I looked for the key words from my dream. Mom, ex-husband, car, mall, mirrors, clocks. This were the results:
~To see your mother in your dream, represents the nurturing aspect of your own character. Mothers offer shelter, comfort, life, guidance and protection.
~To see your ex-husband/wife in your dream, indicates that you are finding yourself in a situation that you do not want to be in. It suggests that you are experiencing a similar relationship or situation which makes you feel unhappy and uncomfortable. Alternatively, seeing your ex in your dream also signifies aspects of yourself that you have x'd out or neglected.
~To dream that you are riding in an automobile, signifies that even in pleasant situations, you will still be restless and uneasy. Whether you are driving the car or a passenger, is indicative of of your active role or passive role in your life.

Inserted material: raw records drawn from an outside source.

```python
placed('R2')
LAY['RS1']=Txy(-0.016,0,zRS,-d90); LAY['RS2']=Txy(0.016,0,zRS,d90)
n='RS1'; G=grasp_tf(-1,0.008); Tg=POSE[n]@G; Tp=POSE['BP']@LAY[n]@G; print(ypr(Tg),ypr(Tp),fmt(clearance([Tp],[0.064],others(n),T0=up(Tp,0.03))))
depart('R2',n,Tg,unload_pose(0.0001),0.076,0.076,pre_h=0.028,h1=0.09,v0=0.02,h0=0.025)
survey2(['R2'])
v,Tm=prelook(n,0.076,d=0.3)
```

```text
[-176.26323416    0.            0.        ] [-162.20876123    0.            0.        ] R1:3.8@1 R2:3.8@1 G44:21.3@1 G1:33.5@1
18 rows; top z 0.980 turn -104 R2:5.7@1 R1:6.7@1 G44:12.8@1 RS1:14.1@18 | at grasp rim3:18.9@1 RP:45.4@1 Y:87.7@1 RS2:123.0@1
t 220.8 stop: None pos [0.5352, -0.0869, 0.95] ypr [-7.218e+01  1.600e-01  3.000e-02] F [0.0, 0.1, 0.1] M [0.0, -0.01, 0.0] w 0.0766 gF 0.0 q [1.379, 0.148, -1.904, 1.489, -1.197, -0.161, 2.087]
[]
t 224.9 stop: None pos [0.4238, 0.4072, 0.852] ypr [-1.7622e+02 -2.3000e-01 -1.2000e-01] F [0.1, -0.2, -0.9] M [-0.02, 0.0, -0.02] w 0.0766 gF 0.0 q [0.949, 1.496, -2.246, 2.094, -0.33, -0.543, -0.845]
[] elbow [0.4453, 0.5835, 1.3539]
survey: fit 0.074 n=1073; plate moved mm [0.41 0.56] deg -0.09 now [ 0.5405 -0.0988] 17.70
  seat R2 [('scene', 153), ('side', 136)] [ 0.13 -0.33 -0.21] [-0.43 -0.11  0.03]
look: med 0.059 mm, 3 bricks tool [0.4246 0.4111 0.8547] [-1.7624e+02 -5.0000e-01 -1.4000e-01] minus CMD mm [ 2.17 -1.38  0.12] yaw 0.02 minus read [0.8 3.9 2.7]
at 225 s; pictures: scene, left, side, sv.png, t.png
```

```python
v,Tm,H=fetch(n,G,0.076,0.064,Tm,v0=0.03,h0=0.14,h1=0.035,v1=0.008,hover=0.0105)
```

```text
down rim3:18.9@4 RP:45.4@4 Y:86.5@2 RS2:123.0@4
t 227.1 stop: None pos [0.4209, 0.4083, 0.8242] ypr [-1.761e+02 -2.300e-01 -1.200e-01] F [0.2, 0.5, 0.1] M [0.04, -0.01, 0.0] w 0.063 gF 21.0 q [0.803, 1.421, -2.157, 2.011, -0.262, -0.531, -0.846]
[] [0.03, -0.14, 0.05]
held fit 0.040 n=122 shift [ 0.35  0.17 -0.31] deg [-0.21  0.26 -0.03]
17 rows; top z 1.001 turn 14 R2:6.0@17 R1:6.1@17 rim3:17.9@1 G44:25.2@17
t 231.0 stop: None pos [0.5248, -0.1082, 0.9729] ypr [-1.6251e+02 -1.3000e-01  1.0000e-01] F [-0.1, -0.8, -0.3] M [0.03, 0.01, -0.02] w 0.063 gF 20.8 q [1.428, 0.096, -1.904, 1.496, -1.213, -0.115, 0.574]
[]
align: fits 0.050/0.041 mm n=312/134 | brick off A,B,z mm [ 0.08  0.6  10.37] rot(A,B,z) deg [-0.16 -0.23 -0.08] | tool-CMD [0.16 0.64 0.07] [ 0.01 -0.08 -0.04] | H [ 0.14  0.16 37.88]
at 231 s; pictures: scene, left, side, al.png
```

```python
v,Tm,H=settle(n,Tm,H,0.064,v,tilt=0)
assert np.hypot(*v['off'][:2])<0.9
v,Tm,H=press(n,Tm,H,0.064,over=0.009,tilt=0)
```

Overall, this dream symbol is an indication of your dependence and degree of control you have on your life.
~To dream that you are at the mall, represents your attempts in making a favorable impression on someone.
~To see your own reflection in the mirror, suggests that you are pondering thoughts about your inner self. The reflection in the mirror is how you perceive yourself or how you want others to see you. You may be contemplating on strengthening and changing aspects of your character.
~To see a clock in your dream, signifies the importance of time or that time is running out. You may be feeling some anxiety of not being on top of things. Your mind may be preoccupied with a deadline that you have to meet or some other time-sensitive issue. It is time for you to tread on and speed up your actions. Alternatively, clocks are representative of death, especially if the clock has stopped. This is a common theme for the terminally ill or the dying. A clock seen in your dream may also symbolize the ticking of the human heart and thus is indicative of the emotional side of your life.

This is what I got from that dream..... She was telling me it was time for me to move on.

And so I did.

Now as I think back on that dream it amazes me what an affect it had. All the times that I failed to take my Mother's advice and then after she's gone to just have it again..... just once. I truely believe that's what the dream was about. Her giving me advice about where I was at that time in my life. Her loving hands guiding me.......

I've always said I believe that my Mom had a hand in Joel and I meeting. Now that I think back on the dream, I believe it even more. So, yes.... not only is he the the best thing that's happened to me, my "dream come true". But he's also the one my Mother led me to. Right into his arms, the safest place I've felt since she's held me.

I'm tired of being angry with God. His hand was also in the happiness I have today, I've never doubted that. Joel says all I need to do is talk to him..... so I hope he still hears me.

"I'm sorry for blaming you, but I've felt that you took my best friend... the only person that ever really truly loved me. Now I come to you to say I'm sorry. I'm sorry for being angry with you all this time. I'm sorry for only seeing what you could have done and not what you've done. I give my heart to you, yet again. I only hope that you will take it and forgive me for this anger that I've been carrying. Thank you for everything you've helped me get through, for the strength I've had to get through things that I know in my heart I couldn't have gotten through without you. And even though you've taken Mom "home"..... you've yet blessed me again with Joel. The love that I lost you've given back to me... in him. I'm sorry for not talking to you. I know the happiness in my life is all because of you. Thank you for blessing me, yet again. I love you. Amen."